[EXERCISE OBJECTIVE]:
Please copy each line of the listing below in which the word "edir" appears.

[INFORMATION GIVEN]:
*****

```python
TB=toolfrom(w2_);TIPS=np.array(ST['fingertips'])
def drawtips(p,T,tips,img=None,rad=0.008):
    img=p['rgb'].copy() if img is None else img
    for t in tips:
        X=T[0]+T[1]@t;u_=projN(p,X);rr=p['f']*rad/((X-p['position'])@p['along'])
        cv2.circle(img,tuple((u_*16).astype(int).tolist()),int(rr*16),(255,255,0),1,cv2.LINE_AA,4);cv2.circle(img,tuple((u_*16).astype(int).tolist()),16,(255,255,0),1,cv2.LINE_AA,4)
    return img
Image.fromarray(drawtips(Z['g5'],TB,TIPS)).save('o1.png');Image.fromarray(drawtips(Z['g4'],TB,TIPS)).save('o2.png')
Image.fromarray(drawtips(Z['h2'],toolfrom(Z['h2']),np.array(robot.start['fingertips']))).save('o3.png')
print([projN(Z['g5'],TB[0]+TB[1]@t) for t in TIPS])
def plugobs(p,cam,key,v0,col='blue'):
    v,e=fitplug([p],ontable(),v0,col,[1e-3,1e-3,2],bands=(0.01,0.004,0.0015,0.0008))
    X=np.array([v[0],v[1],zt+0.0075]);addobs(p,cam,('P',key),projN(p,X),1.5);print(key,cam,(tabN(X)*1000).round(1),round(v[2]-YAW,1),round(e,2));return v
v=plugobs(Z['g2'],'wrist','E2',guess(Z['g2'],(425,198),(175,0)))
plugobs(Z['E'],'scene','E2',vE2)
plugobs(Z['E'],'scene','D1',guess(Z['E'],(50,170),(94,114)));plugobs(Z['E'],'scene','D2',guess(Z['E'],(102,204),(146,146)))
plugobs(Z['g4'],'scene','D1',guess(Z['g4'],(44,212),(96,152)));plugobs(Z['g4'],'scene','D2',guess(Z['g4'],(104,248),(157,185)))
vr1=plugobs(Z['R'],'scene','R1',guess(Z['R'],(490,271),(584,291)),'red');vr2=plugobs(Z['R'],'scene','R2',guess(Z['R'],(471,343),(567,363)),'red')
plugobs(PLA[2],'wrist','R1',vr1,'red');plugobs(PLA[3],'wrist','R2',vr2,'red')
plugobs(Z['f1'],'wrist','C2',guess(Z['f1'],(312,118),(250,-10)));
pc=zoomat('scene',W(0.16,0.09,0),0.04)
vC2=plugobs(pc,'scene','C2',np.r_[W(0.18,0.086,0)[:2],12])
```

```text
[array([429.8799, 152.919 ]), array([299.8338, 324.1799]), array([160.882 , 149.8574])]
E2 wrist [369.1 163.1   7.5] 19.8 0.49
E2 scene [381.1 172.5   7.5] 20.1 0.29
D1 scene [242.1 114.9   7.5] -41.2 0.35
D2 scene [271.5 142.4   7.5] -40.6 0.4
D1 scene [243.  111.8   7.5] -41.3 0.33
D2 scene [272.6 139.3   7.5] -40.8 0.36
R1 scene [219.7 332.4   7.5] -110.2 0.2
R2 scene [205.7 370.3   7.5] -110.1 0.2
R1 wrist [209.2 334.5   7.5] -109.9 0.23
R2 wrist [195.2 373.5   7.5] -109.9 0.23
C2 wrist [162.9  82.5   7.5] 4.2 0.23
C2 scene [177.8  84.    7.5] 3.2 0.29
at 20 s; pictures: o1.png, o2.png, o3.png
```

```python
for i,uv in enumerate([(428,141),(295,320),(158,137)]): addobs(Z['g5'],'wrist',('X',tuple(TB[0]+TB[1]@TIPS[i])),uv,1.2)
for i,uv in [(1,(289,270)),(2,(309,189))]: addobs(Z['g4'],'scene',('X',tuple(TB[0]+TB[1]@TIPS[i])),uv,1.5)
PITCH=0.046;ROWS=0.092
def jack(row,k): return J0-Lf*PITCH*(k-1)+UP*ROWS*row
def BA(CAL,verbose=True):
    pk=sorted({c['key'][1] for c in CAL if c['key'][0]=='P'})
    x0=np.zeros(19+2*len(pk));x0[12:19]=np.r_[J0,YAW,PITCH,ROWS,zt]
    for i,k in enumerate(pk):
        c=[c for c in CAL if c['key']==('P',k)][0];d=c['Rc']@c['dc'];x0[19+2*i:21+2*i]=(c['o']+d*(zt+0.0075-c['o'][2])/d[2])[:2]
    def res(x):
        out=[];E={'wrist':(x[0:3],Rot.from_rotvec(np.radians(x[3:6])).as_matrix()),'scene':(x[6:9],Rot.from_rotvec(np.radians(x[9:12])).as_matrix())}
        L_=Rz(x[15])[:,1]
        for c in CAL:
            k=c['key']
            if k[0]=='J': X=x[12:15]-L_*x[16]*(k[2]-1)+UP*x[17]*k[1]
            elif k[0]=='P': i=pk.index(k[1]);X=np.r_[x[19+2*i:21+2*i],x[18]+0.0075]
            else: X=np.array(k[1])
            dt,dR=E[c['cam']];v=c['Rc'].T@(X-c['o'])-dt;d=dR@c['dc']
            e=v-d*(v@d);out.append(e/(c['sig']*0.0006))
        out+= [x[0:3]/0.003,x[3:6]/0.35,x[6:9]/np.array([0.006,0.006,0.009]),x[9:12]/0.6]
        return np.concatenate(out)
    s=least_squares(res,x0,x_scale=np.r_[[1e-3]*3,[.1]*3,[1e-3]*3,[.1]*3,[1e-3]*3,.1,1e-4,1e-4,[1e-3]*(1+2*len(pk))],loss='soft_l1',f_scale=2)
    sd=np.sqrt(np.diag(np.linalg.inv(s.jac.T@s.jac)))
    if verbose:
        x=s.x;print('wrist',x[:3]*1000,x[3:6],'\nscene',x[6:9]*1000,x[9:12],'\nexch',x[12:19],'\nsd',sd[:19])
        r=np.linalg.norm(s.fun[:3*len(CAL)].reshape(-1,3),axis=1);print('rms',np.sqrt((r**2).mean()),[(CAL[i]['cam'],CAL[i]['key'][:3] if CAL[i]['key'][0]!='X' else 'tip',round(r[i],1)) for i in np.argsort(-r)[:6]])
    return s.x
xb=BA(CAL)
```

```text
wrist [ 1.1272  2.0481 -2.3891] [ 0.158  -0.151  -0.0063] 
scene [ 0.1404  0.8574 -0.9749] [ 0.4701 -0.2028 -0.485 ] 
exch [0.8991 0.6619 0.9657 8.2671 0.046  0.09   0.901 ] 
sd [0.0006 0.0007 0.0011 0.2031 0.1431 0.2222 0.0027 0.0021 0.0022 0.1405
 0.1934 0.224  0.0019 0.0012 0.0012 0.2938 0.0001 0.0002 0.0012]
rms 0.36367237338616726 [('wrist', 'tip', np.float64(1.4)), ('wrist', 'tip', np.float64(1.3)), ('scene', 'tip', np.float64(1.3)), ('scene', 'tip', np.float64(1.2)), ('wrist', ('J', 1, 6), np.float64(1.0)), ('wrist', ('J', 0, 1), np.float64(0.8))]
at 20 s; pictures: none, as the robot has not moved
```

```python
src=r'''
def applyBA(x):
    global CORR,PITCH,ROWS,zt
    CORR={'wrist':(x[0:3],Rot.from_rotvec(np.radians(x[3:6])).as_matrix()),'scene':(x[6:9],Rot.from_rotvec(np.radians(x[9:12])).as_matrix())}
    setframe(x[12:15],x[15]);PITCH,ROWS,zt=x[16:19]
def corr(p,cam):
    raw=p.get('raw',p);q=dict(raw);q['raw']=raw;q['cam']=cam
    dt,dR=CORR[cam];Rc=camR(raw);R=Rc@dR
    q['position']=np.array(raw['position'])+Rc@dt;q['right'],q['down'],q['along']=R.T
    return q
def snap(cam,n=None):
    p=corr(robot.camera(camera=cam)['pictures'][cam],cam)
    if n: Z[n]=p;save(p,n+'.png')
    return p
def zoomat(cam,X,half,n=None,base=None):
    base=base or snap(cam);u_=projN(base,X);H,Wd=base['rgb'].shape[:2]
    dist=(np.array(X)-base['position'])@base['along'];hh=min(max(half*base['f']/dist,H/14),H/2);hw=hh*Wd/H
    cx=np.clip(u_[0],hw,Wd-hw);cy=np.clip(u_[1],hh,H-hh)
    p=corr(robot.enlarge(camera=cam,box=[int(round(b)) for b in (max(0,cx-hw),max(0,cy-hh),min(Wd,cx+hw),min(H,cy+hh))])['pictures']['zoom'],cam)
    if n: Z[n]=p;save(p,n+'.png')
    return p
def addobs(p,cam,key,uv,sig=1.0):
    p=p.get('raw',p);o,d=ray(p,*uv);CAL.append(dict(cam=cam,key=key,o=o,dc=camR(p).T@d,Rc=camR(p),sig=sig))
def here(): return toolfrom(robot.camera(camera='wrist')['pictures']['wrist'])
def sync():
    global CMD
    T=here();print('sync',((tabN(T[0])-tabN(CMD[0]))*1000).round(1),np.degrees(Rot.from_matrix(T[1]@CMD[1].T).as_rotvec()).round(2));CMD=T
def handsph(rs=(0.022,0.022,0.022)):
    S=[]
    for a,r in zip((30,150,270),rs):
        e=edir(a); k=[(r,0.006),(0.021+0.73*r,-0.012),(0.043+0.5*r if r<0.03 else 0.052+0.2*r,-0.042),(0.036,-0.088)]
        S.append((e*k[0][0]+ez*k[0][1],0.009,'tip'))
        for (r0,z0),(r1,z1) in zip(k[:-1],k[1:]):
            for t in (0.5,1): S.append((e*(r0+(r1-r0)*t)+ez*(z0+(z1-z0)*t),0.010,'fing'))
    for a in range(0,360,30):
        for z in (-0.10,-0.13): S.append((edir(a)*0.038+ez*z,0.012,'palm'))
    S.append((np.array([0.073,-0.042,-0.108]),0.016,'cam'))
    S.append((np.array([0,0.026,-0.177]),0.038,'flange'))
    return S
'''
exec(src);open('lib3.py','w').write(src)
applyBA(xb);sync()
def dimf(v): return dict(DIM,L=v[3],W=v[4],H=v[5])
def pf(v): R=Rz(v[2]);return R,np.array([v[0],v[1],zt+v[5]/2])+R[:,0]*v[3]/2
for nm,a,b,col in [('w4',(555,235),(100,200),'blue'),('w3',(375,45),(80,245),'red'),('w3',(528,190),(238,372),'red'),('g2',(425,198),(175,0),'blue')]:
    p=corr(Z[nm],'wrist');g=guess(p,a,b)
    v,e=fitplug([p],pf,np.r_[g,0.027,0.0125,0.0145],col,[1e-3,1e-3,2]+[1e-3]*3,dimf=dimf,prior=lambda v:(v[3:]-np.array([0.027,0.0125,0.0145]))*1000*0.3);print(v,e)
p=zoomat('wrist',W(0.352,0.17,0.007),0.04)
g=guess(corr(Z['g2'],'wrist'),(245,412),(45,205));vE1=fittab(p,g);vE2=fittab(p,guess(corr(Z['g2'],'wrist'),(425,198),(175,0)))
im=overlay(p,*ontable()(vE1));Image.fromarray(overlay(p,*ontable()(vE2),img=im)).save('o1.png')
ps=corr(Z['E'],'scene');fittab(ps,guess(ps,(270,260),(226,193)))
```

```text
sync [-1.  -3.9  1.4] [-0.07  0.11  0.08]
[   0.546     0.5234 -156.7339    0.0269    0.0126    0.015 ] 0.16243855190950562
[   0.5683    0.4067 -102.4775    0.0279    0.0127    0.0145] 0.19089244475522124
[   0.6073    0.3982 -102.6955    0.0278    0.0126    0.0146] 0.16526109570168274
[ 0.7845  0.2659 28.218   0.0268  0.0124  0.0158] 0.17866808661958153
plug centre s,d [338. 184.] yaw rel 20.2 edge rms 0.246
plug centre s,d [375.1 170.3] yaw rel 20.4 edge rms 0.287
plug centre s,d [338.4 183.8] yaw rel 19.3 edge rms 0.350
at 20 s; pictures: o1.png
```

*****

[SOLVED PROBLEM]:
        e=edir(a); k=[(r,0.006),(0.021+0.73*r,-0.012),(0.043+0.5*r if r<0.03 else 0.052+0.2*r,-0.042),(0.036,-0.088)]
        for z in (-0.10,-0.13): S.append((edir(a)*0.038+ez*z,0.012,'palm'))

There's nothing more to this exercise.